The minimal private sector involvement in regulation making has led to a lack of details on the types of data and the mechanism, raising concerns that this may violate users’ privacy rights. Platforms are faced with the dilemma of having to choose between users’ rights and regulatory obligation and this could possibly affect compliance levels.

As such, BPS needs to include e-commerce platforms and business associations in designing the implementing rule of this policy. Platforms and BPS can, for example, agree on collecting only aggregate and not granular data to minimize the risk of violating user’s data privacy rights. Platforms can also provide best practices on how to minimize cybersecurity risks when managing data.

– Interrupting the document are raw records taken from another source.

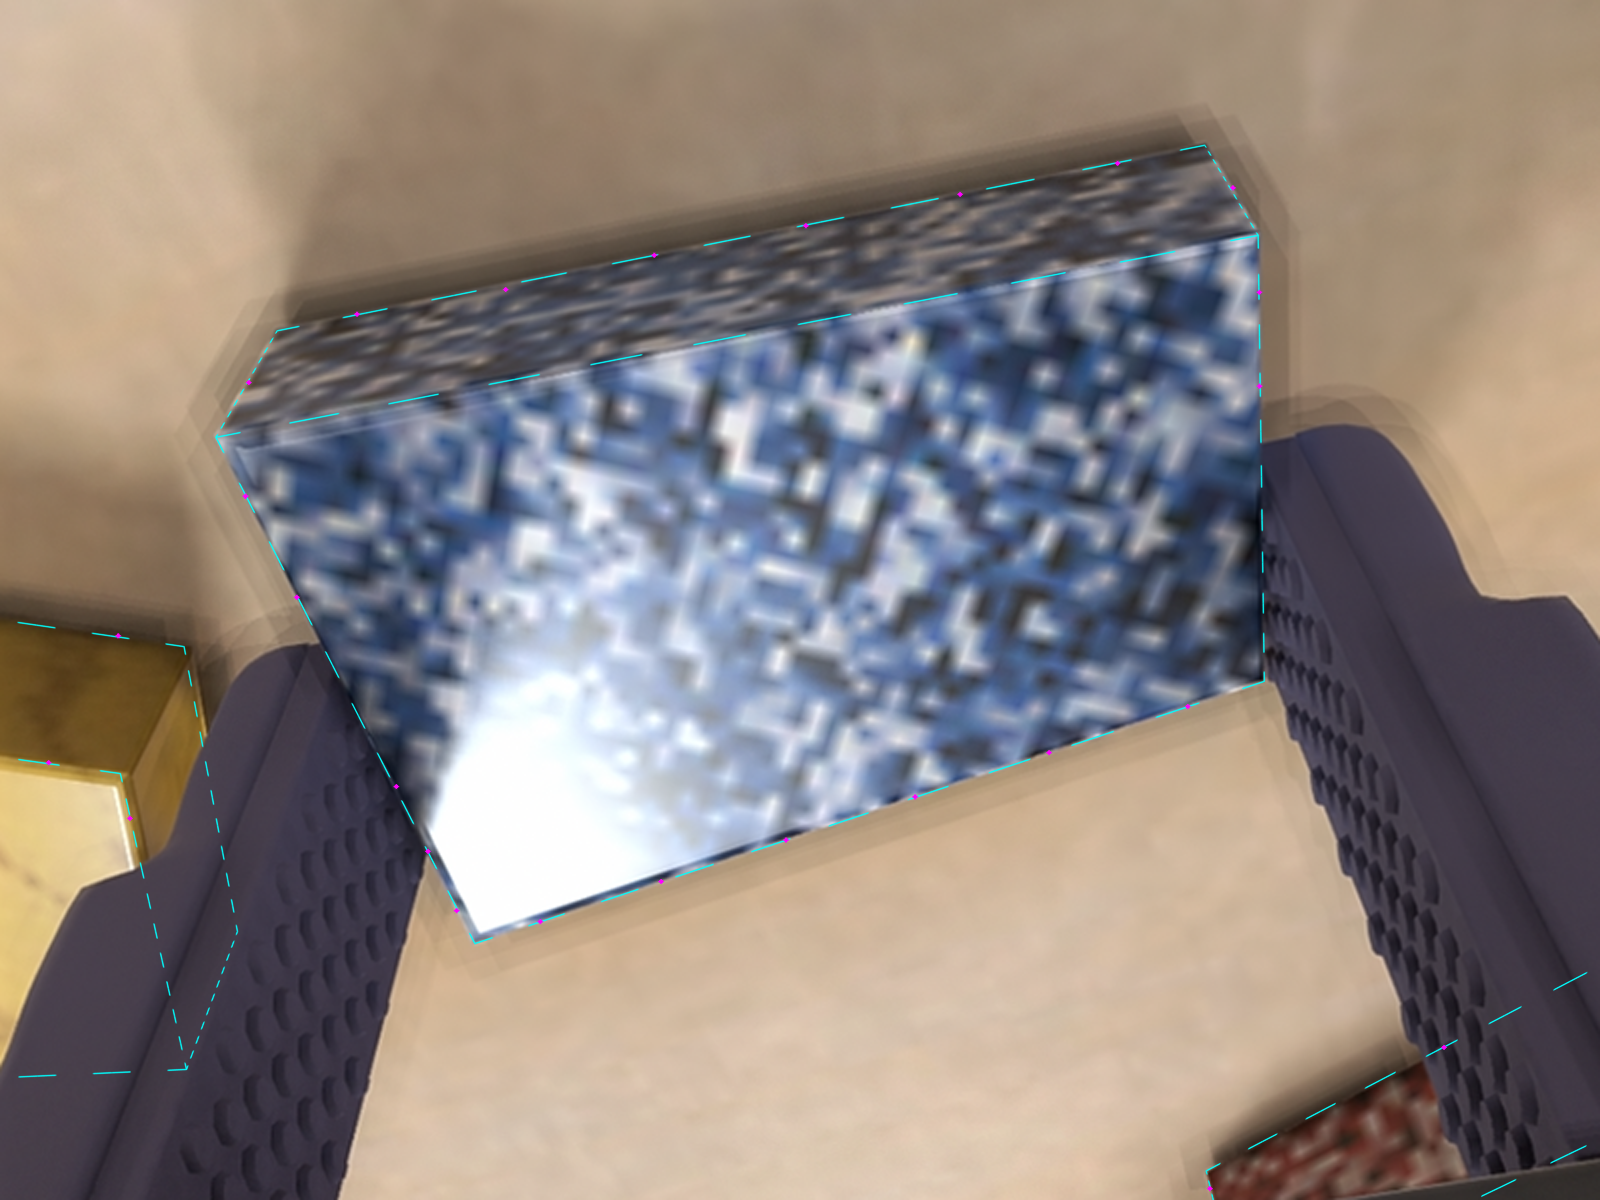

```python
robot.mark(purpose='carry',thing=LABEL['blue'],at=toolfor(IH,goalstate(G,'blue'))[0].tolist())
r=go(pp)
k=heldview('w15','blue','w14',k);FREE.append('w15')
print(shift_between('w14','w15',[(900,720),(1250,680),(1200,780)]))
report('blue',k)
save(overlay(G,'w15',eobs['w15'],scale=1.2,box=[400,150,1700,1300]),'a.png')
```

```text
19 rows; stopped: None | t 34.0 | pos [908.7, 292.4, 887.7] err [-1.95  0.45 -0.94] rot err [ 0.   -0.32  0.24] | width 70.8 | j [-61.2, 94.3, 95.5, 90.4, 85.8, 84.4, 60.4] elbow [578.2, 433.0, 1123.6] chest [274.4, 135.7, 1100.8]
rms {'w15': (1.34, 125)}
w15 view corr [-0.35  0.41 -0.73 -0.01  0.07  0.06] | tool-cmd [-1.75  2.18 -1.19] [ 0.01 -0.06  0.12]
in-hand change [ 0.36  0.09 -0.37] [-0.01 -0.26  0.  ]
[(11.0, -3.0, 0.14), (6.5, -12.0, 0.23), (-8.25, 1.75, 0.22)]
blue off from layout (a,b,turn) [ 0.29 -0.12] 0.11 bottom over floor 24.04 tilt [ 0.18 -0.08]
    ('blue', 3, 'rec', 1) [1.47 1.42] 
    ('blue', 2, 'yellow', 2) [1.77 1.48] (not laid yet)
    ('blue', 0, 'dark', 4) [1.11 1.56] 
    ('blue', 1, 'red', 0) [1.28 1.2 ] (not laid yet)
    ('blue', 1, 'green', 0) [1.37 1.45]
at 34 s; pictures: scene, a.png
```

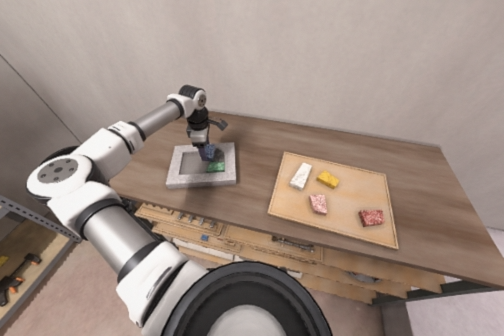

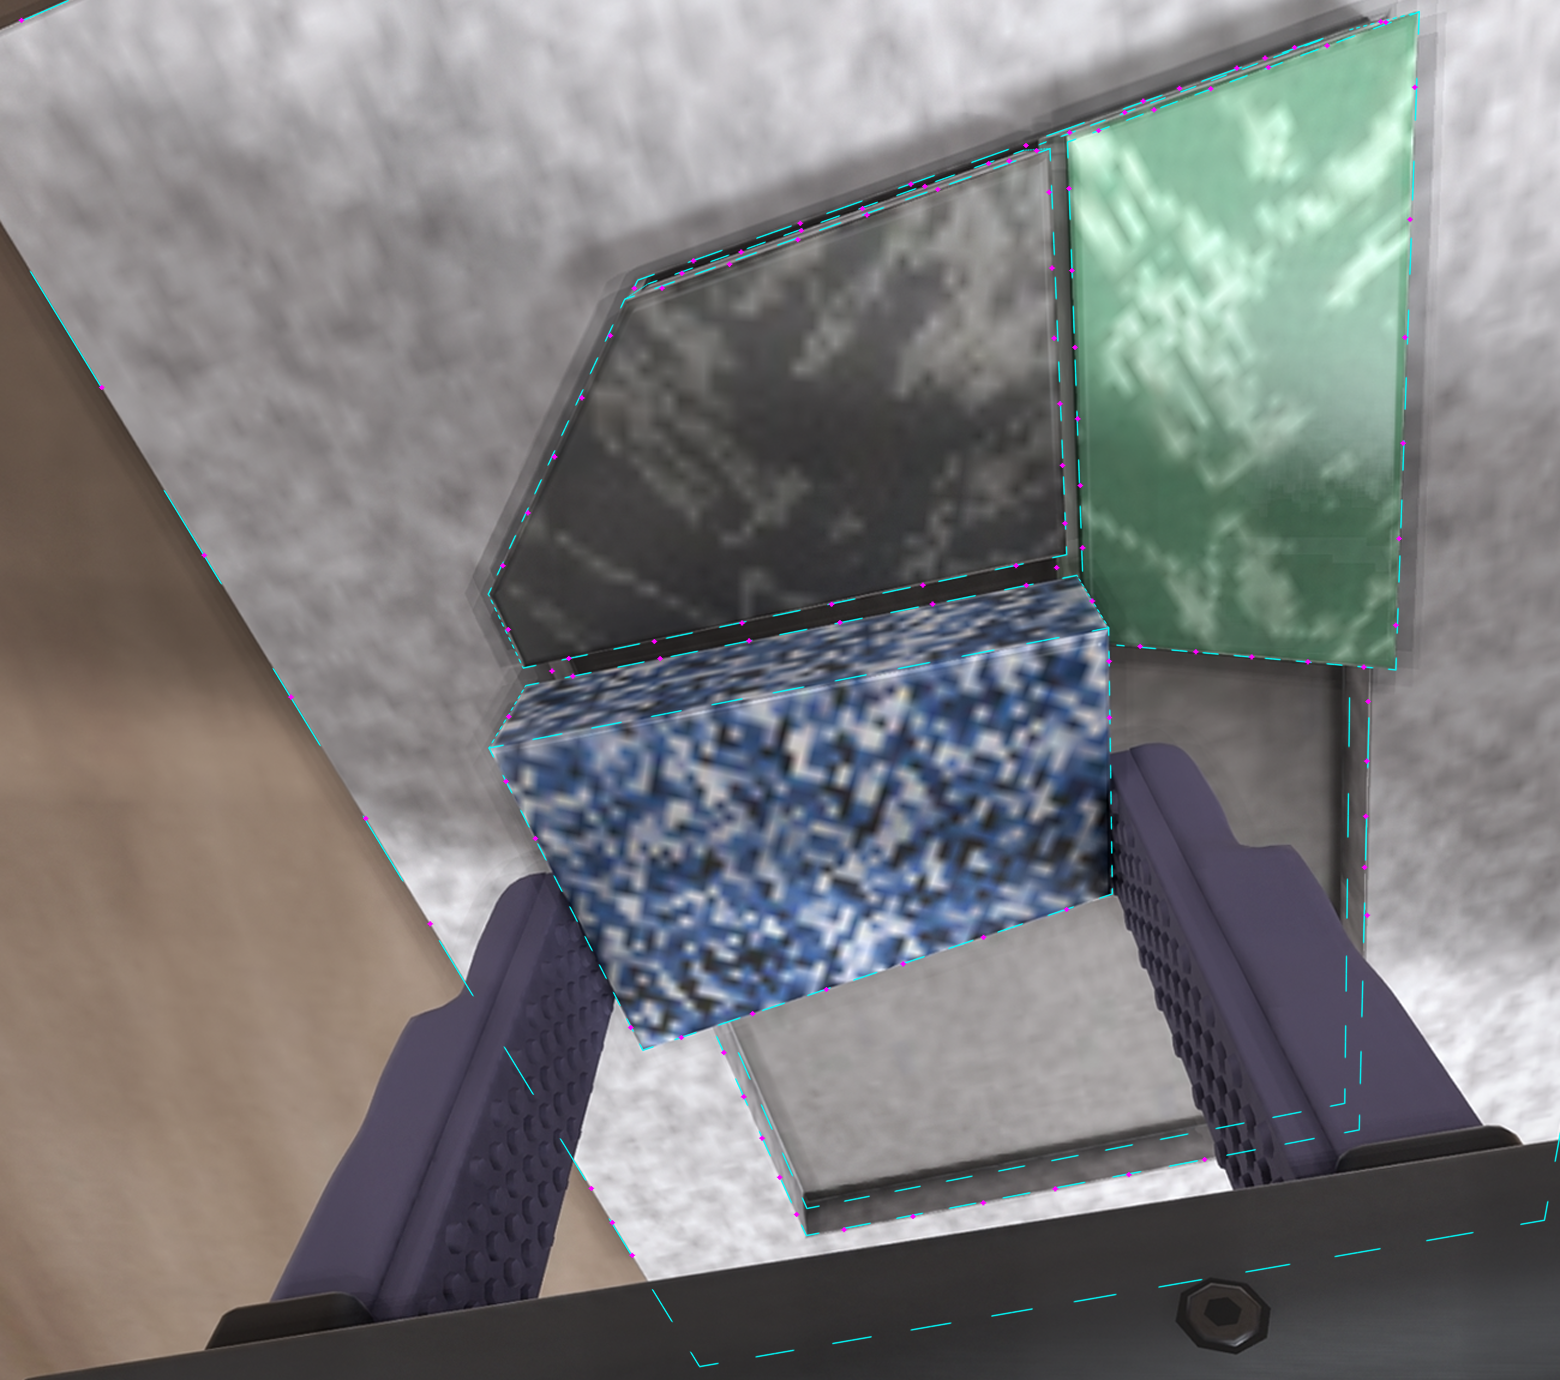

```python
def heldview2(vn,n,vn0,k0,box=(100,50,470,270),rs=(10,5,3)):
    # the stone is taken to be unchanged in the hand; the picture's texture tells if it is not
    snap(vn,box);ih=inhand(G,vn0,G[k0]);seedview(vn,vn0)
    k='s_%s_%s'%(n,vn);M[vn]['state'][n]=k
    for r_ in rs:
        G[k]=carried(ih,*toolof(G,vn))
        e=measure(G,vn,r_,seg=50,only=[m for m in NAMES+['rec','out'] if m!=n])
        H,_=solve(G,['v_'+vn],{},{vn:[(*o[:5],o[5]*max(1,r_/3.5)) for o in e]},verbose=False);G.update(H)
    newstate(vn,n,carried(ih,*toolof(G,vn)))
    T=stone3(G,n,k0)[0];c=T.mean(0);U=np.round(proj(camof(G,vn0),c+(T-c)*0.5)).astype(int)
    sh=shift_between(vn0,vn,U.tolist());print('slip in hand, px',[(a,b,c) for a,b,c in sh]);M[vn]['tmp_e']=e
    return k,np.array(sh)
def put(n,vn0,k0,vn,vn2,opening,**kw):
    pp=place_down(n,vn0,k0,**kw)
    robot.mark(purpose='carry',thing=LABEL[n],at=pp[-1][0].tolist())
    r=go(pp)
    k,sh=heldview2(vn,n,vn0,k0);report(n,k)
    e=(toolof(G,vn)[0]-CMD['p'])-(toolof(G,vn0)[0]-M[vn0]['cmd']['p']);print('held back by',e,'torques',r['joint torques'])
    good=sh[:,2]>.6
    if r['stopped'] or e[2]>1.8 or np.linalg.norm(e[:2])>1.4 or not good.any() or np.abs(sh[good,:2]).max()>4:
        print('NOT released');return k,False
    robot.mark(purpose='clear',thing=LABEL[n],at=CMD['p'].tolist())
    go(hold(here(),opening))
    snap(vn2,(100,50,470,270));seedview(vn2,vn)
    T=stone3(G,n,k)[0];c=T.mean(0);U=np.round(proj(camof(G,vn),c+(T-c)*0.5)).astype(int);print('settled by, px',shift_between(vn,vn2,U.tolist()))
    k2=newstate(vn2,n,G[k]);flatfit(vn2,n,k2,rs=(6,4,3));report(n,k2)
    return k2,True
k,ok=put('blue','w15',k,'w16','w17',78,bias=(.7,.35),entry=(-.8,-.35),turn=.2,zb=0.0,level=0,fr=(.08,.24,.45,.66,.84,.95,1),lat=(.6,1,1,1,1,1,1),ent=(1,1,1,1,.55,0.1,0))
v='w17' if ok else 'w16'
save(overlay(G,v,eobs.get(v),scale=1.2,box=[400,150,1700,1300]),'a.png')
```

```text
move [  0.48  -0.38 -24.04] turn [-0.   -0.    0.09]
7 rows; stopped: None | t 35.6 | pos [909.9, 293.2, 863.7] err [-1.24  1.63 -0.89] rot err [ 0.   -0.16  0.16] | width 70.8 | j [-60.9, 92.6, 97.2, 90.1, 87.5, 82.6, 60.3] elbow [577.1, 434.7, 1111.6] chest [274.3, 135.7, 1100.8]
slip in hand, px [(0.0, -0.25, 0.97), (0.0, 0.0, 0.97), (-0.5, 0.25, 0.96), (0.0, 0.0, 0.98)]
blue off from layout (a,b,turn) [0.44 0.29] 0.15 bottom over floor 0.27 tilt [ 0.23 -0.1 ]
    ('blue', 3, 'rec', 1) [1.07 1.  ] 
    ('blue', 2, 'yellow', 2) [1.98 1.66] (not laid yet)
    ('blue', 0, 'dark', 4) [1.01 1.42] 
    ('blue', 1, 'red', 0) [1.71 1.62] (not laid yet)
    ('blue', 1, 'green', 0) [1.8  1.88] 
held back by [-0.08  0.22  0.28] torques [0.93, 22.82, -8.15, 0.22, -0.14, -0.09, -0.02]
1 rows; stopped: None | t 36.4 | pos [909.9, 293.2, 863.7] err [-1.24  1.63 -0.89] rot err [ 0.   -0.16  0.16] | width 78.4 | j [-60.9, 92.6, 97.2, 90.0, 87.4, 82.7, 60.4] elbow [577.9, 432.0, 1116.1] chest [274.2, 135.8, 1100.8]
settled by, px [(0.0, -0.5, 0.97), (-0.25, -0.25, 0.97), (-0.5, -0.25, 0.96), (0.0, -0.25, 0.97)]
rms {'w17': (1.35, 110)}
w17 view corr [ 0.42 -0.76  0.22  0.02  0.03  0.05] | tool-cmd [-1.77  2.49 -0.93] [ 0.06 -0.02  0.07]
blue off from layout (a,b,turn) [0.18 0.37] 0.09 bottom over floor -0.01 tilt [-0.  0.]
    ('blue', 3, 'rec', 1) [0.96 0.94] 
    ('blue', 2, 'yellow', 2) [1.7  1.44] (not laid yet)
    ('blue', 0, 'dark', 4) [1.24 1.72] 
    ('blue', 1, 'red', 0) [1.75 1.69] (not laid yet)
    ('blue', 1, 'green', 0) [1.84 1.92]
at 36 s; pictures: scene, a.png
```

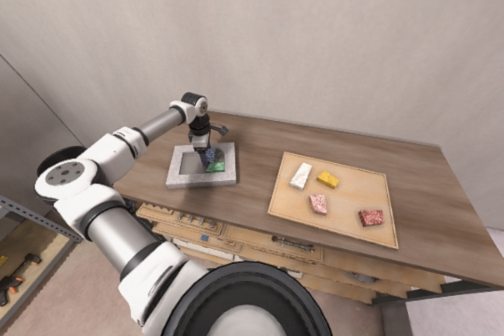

For example, when new merchants register their business in the marketplaces, platforms can include an optional question on their motivational drives and ask their consent for the submission of their answers to BPS, strictly to improve government databases. Users can also be given an option to opt out from having their personal data transferred without their permissions.

Business associations such as the Indonesian E-Commerce Association (idEA), could also be given a supervisory role to ensure that data submissions are not compromising data security and users' privacy rights. This approach is likely to produce better results in improving databases on e-commerce sellers.

In conclusion, recognizing the different types and needs of MSEs is crucial for optimal and well-targeted policy interventions. Reliable and updated databases are a promising starting point, but for this to be effective, private parties such as online marketplace providers or business associations must be involved in policy making and enforcement using the co-regulation approach. Public and private stakeholders need to mutually complement each other to improve the MSEs database, and thus allow the formulation of effective policy intervention for each group.